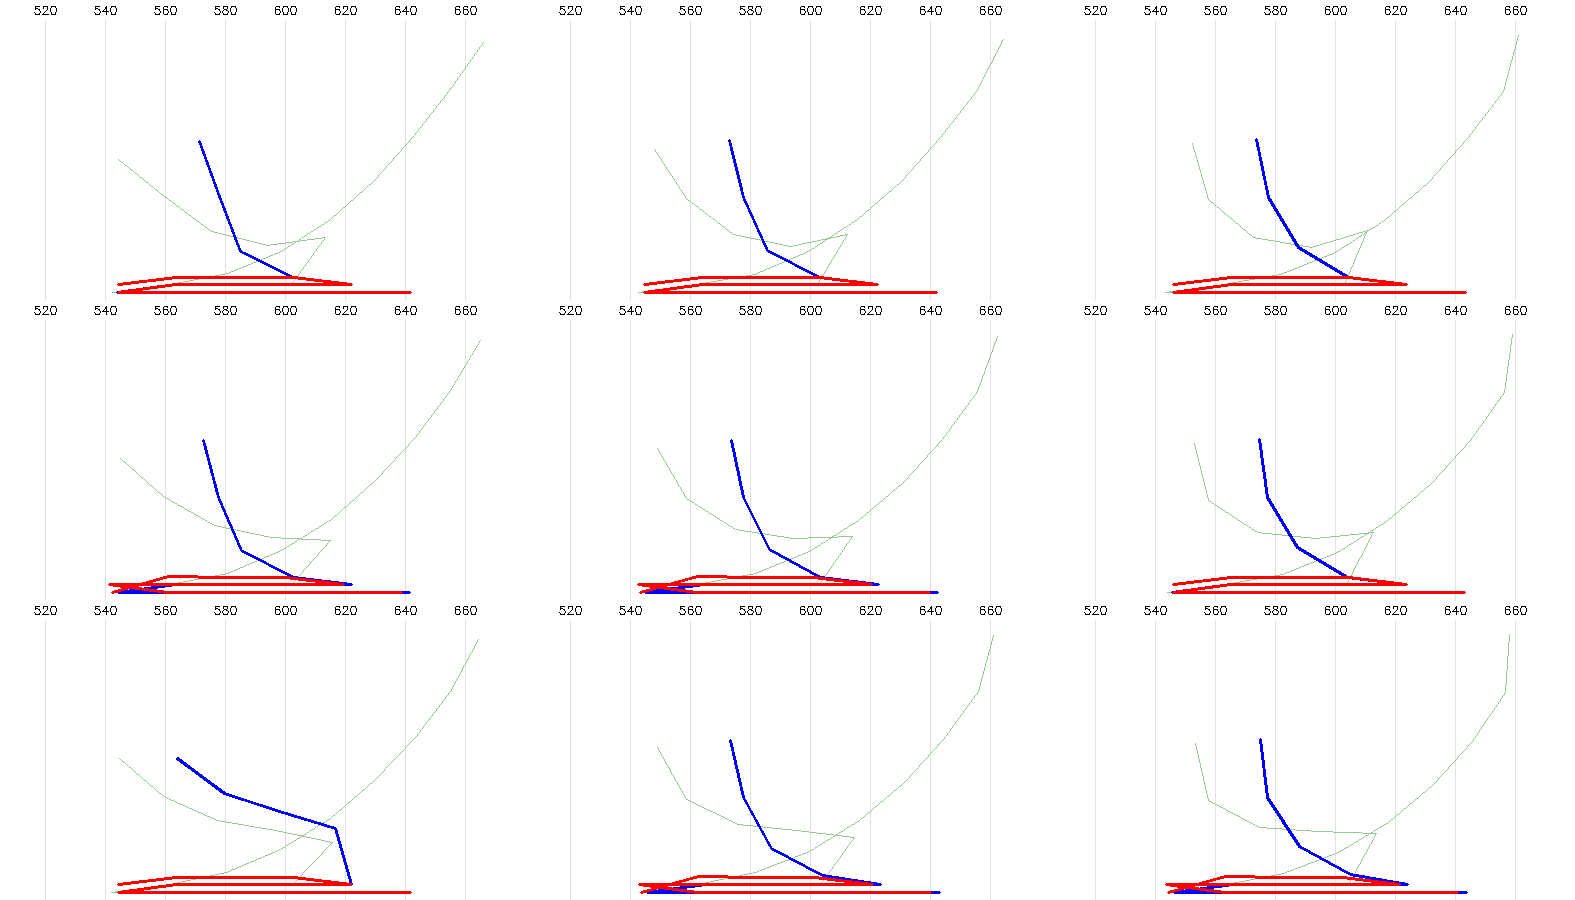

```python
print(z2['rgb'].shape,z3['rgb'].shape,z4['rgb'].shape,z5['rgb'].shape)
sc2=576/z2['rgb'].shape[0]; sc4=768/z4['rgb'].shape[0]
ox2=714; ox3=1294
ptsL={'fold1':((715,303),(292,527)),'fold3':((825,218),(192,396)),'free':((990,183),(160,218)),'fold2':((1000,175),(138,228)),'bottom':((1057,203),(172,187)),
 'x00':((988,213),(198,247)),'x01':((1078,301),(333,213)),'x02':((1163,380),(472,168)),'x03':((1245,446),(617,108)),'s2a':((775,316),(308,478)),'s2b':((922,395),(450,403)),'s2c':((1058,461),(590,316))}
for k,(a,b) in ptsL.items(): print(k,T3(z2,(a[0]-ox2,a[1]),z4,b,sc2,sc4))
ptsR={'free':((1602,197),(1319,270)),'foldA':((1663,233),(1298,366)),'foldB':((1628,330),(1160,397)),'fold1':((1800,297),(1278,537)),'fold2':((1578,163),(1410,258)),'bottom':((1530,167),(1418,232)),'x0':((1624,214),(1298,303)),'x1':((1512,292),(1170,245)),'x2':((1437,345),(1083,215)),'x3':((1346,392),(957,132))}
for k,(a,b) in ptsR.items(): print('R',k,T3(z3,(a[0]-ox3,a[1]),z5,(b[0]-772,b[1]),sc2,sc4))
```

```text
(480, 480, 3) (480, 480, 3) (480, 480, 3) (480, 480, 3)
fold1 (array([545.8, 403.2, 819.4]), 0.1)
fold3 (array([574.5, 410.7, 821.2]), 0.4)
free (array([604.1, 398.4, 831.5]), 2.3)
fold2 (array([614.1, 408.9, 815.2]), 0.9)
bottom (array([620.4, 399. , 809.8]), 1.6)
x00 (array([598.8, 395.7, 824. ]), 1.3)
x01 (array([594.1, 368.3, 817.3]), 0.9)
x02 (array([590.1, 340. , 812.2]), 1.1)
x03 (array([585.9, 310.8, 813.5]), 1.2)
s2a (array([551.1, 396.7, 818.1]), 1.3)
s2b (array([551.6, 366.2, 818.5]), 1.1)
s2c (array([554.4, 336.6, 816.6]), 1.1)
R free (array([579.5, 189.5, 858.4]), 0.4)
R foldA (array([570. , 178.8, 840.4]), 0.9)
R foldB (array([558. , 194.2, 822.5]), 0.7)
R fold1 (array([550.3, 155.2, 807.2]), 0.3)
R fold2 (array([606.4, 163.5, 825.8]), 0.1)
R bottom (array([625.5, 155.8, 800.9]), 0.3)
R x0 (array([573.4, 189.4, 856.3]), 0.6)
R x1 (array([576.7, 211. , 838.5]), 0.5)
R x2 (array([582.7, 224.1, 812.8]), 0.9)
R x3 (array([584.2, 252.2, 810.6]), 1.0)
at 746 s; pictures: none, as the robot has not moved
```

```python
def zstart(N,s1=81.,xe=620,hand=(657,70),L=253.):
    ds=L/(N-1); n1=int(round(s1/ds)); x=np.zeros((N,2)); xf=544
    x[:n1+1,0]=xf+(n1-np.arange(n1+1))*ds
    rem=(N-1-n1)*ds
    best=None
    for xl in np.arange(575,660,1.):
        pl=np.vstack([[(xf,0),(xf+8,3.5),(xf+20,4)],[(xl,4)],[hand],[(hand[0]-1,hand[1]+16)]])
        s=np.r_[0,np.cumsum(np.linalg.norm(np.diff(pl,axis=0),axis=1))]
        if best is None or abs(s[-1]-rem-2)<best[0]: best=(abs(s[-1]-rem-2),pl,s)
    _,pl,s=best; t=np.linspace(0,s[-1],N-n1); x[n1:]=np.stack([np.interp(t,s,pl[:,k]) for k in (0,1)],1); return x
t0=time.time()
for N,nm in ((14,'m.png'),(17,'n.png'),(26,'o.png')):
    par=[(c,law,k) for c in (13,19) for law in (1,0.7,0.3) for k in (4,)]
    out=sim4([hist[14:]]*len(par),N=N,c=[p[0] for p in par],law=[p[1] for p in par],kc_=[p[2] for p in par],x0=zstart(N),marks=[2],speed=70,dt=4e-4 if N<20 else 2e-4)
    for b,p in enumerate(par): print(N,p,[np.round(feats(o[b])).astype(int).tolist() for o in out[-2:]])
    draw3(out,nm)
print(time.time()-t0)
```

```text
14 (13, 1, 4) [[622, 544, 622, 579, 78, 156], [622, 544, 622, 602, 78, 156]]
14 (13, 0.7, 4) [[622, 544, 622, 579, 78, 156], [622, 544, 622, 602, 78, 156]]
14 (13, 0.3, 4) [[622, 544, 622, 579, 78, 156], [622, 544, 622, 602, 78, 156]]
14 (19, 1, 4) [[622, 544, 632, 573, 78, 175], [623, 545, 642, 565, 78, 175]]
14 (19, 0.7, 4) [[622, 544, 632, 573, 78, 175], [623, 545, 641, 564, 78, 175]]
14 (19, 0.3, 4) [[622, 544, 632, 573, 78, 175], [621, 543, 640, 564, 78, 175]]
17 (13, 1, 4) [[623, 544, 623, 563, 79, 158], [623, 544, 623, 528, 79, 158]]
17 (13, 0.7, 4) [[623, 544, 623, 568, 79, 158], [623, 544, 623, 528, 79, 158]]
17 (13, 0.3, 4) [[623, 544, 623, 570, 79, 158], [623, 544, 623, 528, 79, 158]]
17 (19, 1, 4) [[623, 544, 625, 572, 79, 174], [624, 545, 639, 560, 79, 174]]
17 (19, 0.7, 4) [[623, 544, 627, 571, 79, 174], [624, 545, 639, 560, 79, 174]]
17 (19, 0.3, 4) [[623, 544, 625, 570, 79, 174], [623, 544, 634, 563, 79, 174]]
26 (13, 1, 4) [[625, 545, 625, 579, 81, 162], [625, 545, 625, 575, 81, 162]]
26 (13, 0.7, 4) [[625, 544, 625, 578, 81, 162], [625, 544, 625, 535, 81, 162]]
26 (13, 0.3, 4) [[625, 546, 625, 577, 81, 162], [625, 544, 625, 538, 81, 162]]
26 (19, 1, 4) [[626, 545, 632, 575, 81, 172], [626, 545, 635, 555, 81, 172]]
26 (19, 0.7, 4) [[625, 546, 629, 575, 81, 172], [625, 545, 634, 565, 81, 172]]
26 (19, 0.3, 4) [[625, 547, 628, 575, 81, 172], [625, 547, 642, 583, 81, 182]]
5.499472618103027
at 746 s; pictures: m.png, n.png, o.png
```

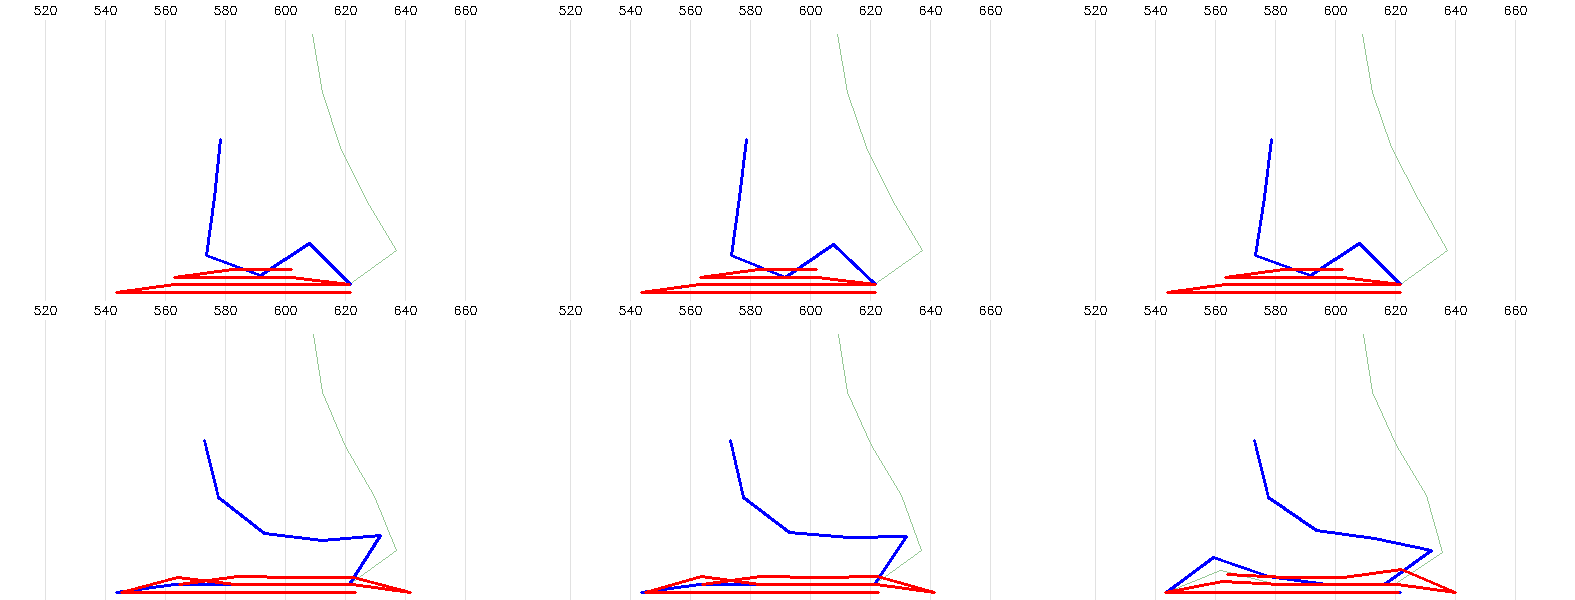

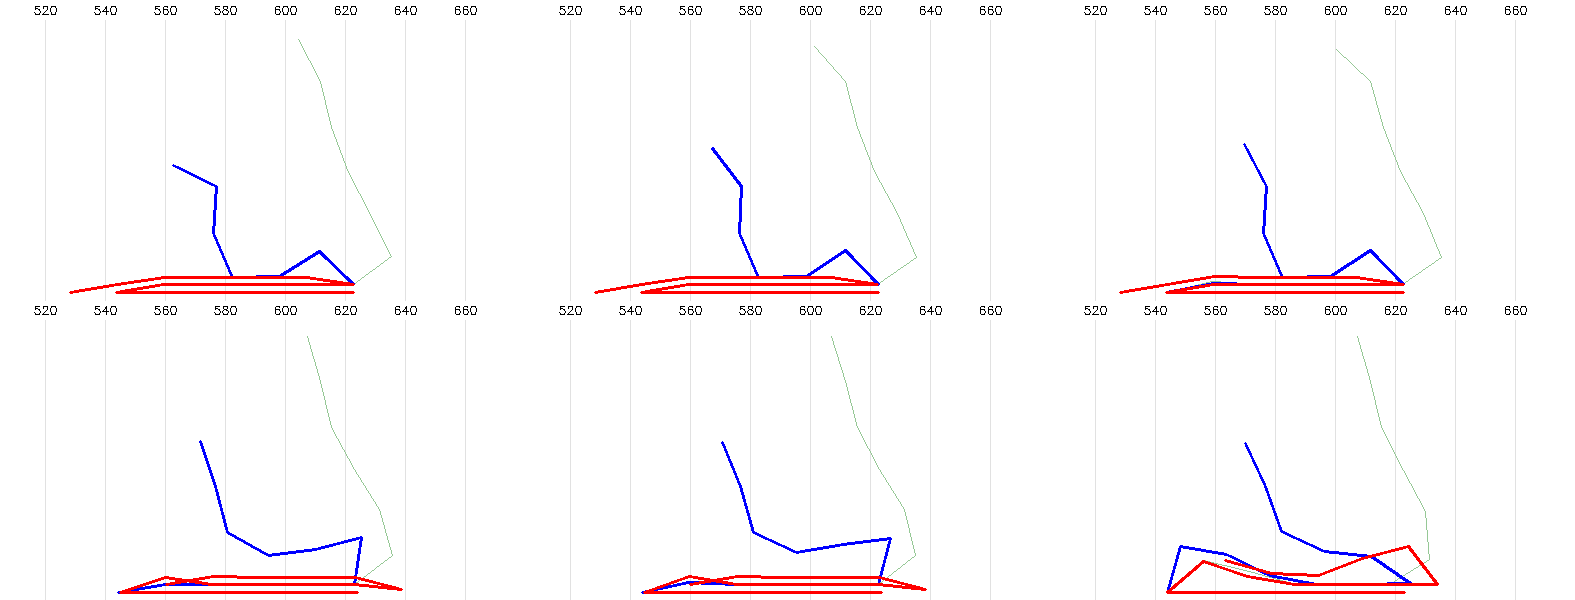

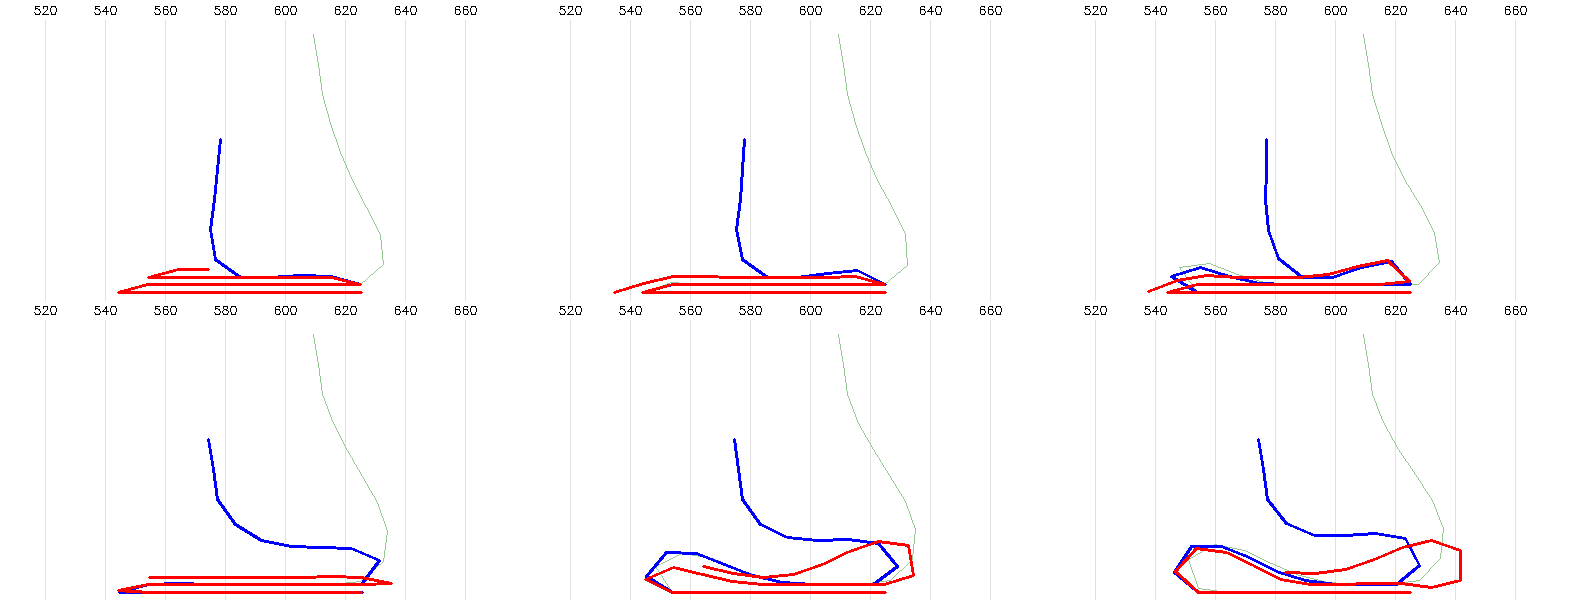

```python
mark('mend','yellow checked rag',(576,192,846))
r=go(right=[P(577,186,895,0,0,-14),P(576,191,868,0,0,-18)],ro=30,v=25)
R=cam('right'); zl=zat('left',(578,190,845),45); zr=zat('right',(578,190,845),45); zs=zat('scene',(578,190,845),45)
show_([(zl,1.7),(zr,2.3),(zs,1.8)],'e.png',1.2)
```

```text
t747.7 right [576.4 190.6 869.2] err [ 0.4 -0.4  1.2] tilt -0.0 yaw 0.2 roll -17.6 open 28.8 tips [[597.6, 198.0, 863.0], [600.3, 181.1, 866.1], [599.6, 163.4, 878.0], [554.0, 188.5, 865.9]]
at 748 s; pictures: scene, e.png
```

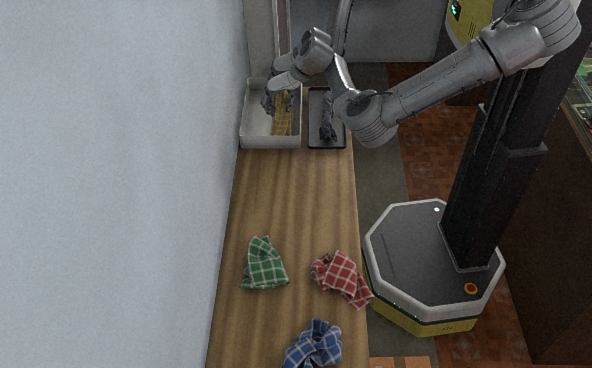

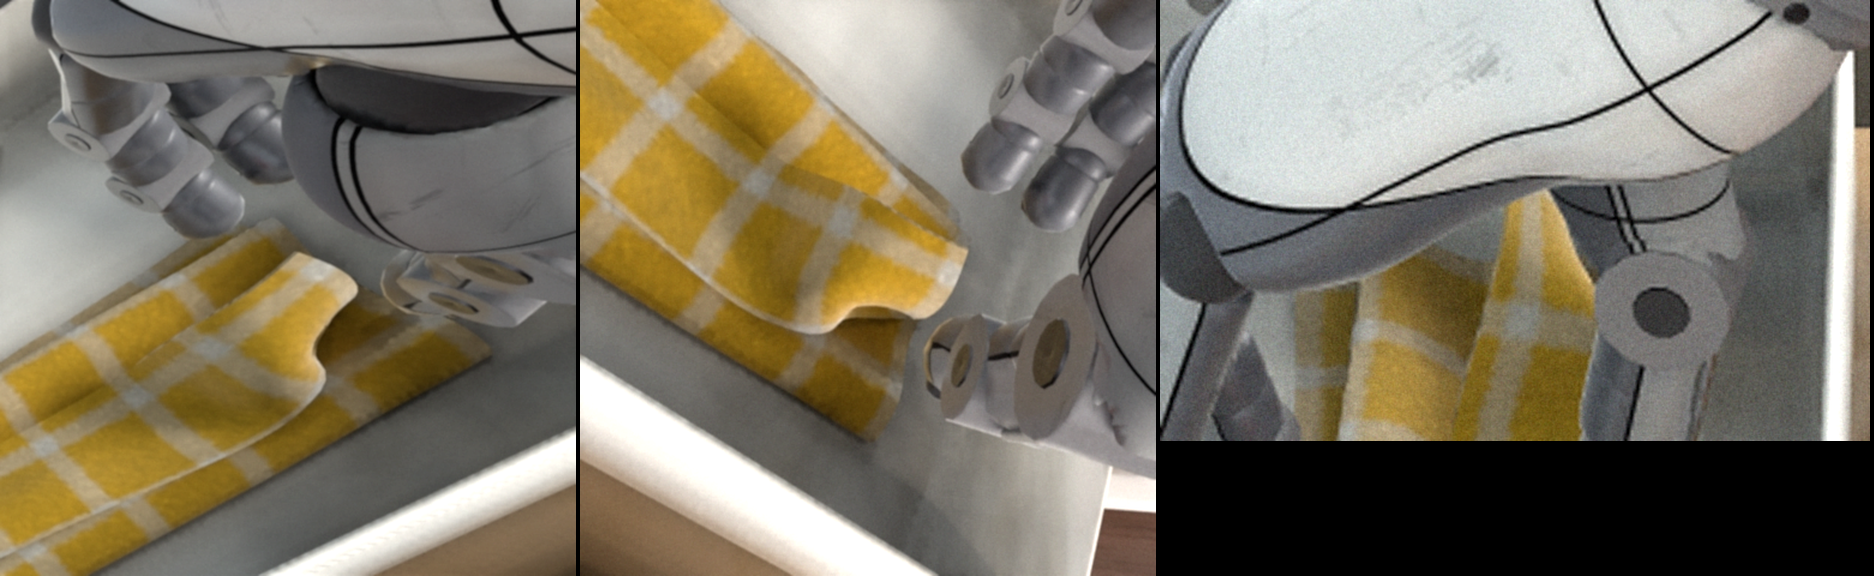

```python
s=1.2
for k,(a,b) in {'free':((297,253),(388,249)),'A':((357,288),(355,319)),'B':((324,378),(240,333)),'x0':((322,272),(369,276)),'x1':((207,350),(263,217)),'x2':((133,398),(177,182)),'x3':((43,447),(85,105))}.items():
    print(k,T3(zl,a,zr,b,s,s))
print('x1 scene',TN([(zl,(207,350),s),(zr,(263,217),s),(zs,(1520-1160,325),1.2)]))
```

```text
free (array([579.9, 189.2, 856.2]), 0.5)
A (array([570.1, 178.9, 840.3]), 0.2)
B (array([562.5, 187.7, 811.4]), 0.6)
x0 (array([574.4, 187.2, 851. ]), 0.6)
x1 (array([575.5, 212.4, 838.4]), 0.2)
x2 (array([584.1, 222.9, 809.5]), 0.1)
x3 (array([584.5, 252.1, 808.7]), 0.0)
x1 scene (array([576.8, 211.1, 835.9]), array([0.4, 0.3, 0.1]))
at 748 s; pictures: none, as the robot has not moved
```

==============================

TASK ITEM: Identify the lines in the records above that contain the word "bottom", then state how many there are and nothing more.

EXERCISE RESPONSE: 4